- Ale pan nie jest tępym uczniem - odciął się Murof. Obrócił się plecami do Sterna, wyjął z szafy karafkę oraz dwie szklanki i ustawił je na stole. - Mam też świeże jeżyny. Proszę skosztować, naprawdę są wyjątkowe.
- Jak wszystko w tym lesie. - Dziennikarz podniósł z biurka glinianą popielniczkę.
- Otóż to. Bo nasz las jest już bez wątpienia Foresta Umbra, a to oznacza, że jego cień, jak chciała Bella, był właściwie przeze mnie pielęgnowany, gdyż...
- Niech pan da spokój! Nie rusza mnie ten oratorski popis.
Stern, spacerując nerwowo po izbie, potrącił stojące w karto-nowym pudle mapy, a te wysypały się z hukiem na podłogę.
Murof poderwał się usłużnie, by je pozbierać.

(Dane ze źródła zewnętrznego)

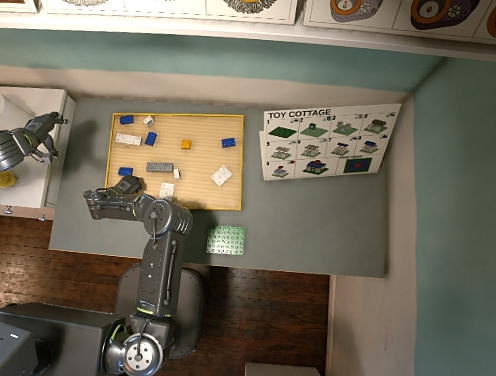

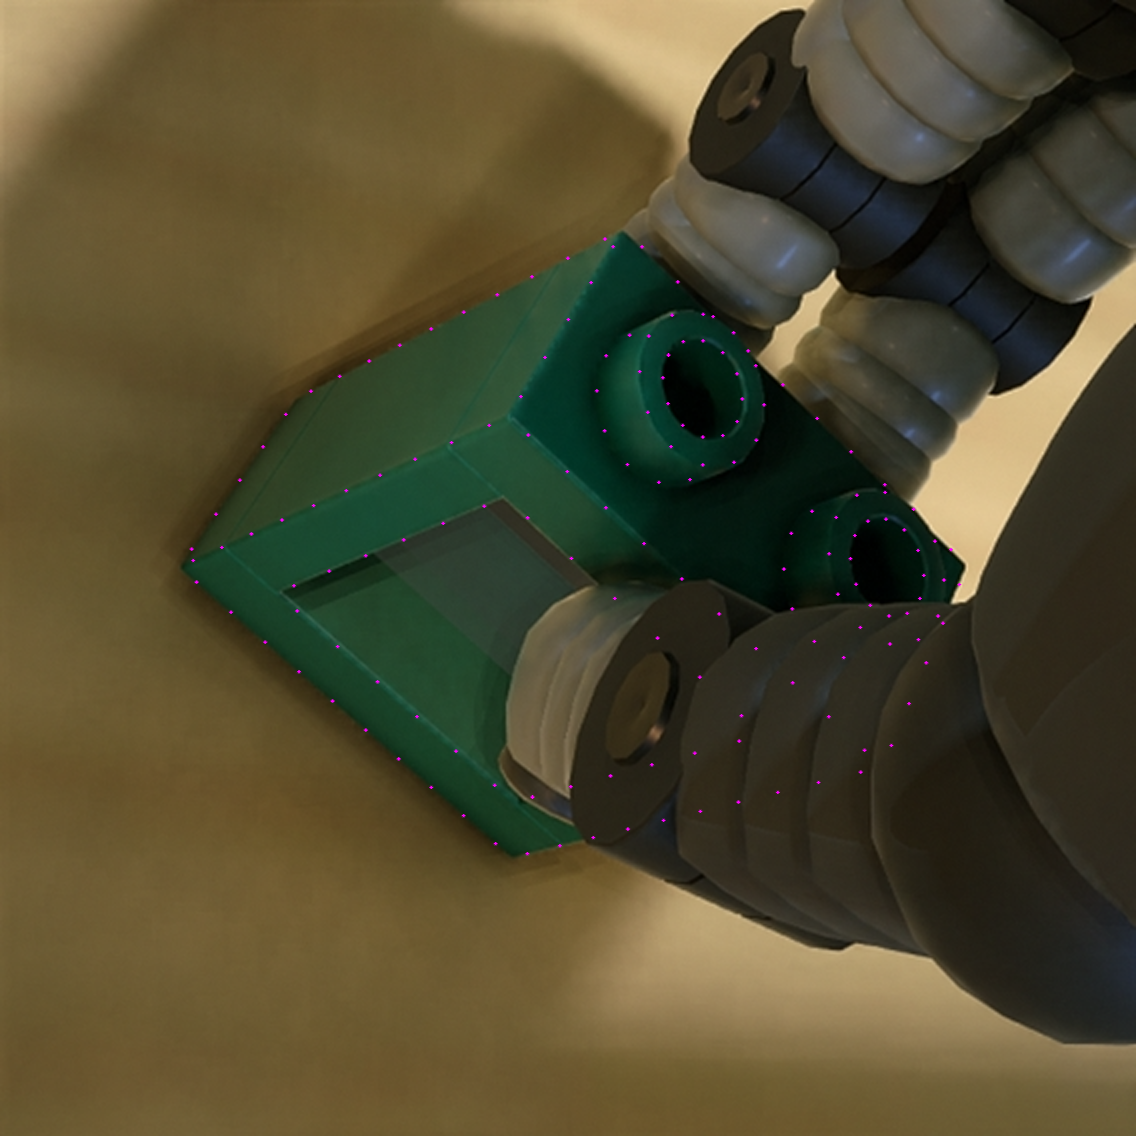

- To nic, to naprawdę drobiazg.
Kiedy je pedantycznie ustawił, wrócił do stołu i uczciwie nalał wódki do szklanek. Potem jednym haustem wypił swoją porcję i, nie czekając na gościa, znowu napełnił stakanczyk.
Stern wyciągnął rękę, lecz się zawahał. Równie szybko zrezygnował, sięgając do salaterki po jeżyny. Stanęły mu przed oczami gęste zielone krzewy tworzące pośród strzelistych świerków cienisty szpaler. W nim, obrócone twarzą do ziemi, leżały zwłoki Olgi Kurzęckiej. Ten obrazek wywołał torsje u wrażliwego jak panienka Brodackiego. Kiedy Stern umieszczał aparat na statywie, stażysta wierzchem dłoni wycierał z kącików ust resztki śniadania. To chyba wtedy wyrwało się Jakubowi, że ostatni raz zabiera ze sobą na wizję małolata.

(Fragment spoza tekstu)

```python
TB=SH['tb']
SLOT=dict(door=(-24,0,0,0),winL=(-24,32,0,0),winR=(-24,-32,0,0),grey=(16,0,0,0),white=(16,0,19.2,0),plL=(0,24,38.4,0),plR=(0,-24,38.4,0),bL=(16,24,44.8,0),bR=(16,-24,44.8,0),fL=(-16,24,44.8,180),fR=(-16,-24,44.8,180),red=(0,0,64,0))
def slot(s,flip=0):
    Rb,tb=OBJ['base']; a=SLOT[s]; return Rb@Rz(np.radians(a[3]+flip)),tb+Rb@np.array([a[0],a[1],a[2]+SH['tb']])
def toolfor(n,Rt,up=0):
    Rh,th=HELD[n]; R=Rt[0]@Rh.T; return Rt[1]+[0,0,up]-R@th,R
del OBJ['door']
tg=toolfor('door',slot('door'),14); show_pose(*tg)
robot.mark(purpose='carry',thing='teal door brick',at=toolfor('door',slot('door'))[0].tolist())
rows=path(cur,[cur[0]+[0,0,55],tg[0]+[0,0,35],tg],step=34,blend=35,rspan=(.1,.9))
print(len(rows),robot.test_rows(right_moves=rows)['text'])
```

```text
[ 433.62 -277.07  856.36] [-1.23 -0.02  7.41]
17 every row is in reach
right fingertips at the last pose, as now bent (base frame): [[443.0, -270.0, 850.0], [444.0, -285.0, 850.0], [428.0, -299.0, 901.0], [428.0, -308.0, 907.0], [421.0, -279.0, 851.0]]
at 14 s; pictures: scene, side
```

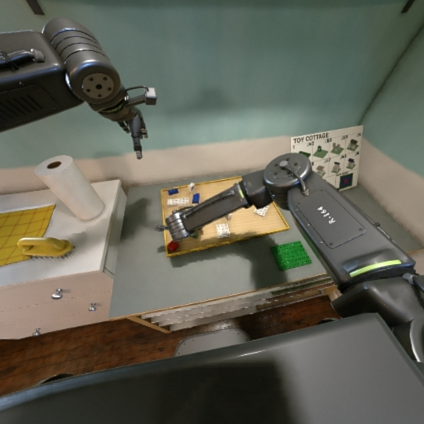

- Doskonale pan wie, panie redaktorze - nauczyciel przerwał zamyślenie dziennikarza - że ludzie w tych stronach nie widzieli lokomotywy. A co dopiero mówić o aeroplanie czy elektryczności. W tym skansenie nowoczesnej Europy ja, ze swym telefonem na korbkę i radiem Echo na słuchawki, jestem - nie przymierzając - Bogiem. Pan także, jak Bóg, zjawił się w naszym piekle szybkim samochodem. Prawdę powiedziawszy, nie sądziłem, że drzemie w panu prawdziwy dziennikarski talent. - Z atencją pokazał wyjęty z biurka egzemplarz „Kuriera”. - To jest właśnie ten pełen finezji tekst. Brakuje w nim jedynie pańskiego zdjęcia. Obaj...
- Obaj?
- Chociaż niezależnie, kreujemy mit. Jesteśmy jego doskonałymi twórcami. Szczerze mówiąc, nie mam do pana żalu o to, że brzydzi się pan ze mną napić. Zastanawia się pan, dlaczego ciągle fantazjuję?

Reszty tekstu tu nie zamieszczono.